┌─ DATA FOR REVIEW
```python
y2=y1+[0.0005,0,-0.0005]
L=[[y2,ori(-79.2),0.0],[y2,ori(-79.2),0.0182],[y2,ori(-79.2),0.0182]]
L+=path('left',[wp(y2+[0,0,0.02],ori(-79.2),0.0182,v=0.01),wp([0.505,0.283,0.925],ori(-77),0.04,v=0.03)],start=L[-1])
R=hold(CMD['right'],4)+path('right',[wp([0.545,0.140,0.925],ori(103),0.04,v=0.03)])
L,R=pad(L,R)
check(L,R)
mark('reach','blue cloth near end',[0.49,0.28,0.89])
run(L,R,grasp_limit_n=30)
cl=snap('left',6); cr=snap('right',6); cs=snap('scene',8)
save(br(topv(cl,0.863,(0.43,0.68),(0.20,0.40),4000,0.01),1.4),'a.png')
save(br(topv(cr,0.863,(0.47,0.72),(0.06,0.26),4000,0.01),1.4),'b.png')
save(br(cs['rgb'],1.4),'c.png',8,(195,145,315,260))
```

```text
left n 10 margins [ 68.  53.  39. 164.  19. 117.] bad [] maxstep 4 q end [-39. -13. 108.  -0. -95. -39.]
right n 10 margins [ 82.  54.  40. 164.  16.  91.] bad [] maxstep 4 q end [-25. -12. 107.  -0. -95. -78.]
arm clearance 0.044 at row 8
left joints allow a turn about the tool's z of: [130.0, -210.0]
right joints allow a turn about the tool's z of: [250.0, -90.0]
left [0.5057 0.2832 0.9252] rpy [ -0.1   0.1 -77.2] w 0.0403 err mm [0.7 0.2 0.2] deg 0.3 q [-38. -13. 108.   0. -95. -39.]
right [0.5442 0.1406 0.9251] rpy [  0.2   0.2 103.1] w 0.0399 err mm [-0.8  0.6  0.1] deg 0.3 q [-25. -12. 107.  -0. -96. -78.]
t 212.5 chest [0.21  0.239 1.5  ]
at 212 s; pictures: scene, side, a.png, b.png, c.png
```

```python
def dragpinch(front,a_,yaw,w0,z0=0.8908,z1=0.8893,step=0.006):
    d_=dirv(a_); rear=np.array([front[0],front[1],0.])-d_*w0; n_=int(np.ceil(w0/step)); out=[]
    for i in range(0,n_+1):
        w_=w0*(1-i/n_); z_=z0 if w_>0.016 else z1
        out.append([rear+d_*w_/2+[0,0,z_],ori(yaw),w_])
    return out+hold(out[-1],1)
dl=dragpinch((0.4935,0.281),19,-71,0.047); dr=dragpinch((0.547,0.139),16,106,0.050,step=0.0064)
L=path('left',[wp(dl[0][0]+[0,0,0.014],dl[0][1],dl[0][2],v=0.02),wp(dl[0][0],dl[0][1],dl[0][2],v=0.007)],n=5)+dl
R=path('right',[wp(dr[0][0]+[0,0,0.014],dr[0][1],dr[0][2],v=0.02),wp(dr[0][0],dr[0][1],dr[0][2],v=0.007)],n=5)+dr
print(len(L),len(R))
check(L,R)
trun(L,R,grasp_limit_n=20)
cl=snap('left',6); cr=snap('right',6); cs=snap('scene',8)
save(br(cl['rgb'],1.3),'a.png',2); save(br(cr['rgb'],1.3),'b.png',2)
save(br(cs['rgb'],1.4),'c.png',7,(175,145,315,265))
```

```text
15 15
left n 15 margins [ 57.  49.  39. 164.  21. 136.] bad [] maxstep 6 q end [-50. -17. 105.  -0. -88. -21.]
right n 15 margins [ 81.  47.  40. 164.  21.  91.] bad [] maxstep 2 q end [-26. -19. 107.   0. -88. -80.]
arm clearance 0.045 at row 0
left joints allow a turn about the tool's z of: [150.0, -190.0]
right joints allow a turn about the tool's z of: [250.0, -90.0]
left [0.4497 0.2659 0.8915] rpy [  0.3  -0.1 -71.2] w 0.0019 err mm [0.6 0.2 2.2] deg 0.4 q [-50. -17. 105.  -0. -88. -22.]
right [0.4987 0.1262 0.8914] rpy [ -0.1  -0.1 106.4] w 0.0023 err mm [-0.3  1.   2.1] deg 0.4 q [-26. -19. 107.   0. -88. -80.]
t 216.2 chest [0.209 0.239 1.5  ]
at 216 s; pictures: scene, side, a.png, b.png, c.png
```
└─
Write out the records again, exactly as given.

```python
y2=y1+[0.0005,0,-0.0005]
L=[[y2,ori(-79.2),0.0],[y2,ori(-79.2),0.0182],[y2,ori(-79.2),0.0182]]
L+=path('left',[wp(y2+[0,0,0.02],ori(-79.2),0.0182,v=0.01),wp([0.505,0.283,0.925],ori(-77),0.04,v=0.03)],start=L[-1])
R=hold(CMD['right'],4)+path('right',[wp([0.545,0.140,0.925],ori(103),0.04,v=0.03)])
L,R=pad(L,R)
check(L,R)
mark('reach','blue cloth near end',[0.49,0.28,0.89])
run(L,R,grasp_limit_n=30)
cl=snap('left',6); cr=snap('right',6); cs=snap('scene',8)
save(br(topv(cl,0.863,(0.43,0.68),(0.20,0.40),4000,0.01),1.4),'a.png')
save(br(topv(cr,0.863,(0.47,0.72),(0.06,0.26),4000,0.01),1.4),'b.png')
save(br(cs['rgb'],1.4),'c.png',8,(195,145,315,260))
```

```text
left n 10 margins [ 68.  53.  39. 164.  19. 117.] bad [] maxstep 4 q end [-39. -13. 108.  -0. -95. -39.]
right n 10 margins [ 82.  54.  40. 164.  16.  91.] bad [] maxstep 4 q end [-25. -12. 107.  -0. -95. -78.]
arm clearance 0.044 at row 8
left joints allow a turn about the tool's z of: [130.0, -210.0]
right joints allow a turn about the tool's z of: [250.0, -90.0]
left [0.5057 0.2832 0.9252] rpy [ -0.1   0.1 -77.2] w 0.0403 err mm [0.7 0.2 0.2] deg 0.3 q [-38. -13. 108.   0. -95. -39.]
right [0.5442 0.1406 0.9251] rpy [  0.2   0.2 103.1] w 0.0399 err mm [-0.8  0.6  0.1] deg 0.3 q [-25. -12. 107.  -0. -96. -78.]
t 212.5 chest [0.21  0.239 1.5  ]
at 212 s; pictures: scene, side, a.png, b.png, c.png
```

```python
def dragpinch(front,a_,yaw,w0,z0=0.8908,z1=0.8893,step=0.006):
    d_=dirv(a_); rear=np.array([front[0],front[1],0.])-d_*w0; n_=int(np.ceil(w0/step)); out=[]
    for i in range(0,n_+1):
        w_=w0*(1-i/n_); z_=z0 if w_>0.016 else z1
        out.append([rear+d_*w_/2+[0,0,z_],ori(yaw),w_])
    return out+hold(out[-1],1)
dl=dragpinch((0.4935,0.281),19,-71,0.047); dr=dragpinch((0.547,0.139),16,106,0.050,step=0.0064)
L=path('left',[wp(dl[0][0]+[0,0,0.014],dl[0][1],dl[0][2],v=0.02),wp(dl[0][0],dl[0][1],dl[0][2],v=0.007)],n=5)+dl
R=path('right',[wp(dr[0][0]+[0,0,0.014],dr[0][1],dr[0][2],v=0.02),wp(dr[0][0],dr[0][1],dr[0][2],v=0.007)],n=5)+dr
print(len(L),len(R))
check(L,R)
trun(L,R,grasp_limit_n=20)
cl=snap('left',6); cr=snap('right',6); cs=snap('scene',8)
save(br(cl['rgb'],1.3),'a.png',2); save(br(cr['rgb'],1.3),'b.png',2)
save(br(cs['rgb'],1.4),'c.png',7,(175,145,315,265))
```

```text
15 15
left n 15 margins [ 57.  49.  39. 164.  21. 136.] bad [] maxstep 6 q end [-50. -17. 105.  -0. -88. -21.]
right n 15 margins [ 81.  47.  40. 164.  21.  91.] bad [] maxstep 2 q end [-26. -19. 107.   0. -88. -80.]
arm clearance 0.045 at row 0
left joints allow a turn about the tool's z of: [150.0, -190.0]
right joints allow a turn about the tool's z of: [250.0, -90.0]
left [0.4497 0.2659 0.8915] rpy [  0.3  -0.1 -71.2] w 0.0019 err mm [0.6 0.2 2.2] deg 0.4 q [-50. -17. 105.  -0. -88. -22.]
right [0.4987 0.1262 0.8914] rpy [ -0.1  -0.1 106.4] w 0.0023 err mm [-0.3  1.   2.1] deg 0.4 q [-26. -19. 107.   0. -88. -80.]
t 216.2 chest [0.209 0.239 1.5  ]
at 216 s; pictures: scene, side, a.png, b.png, c.png
```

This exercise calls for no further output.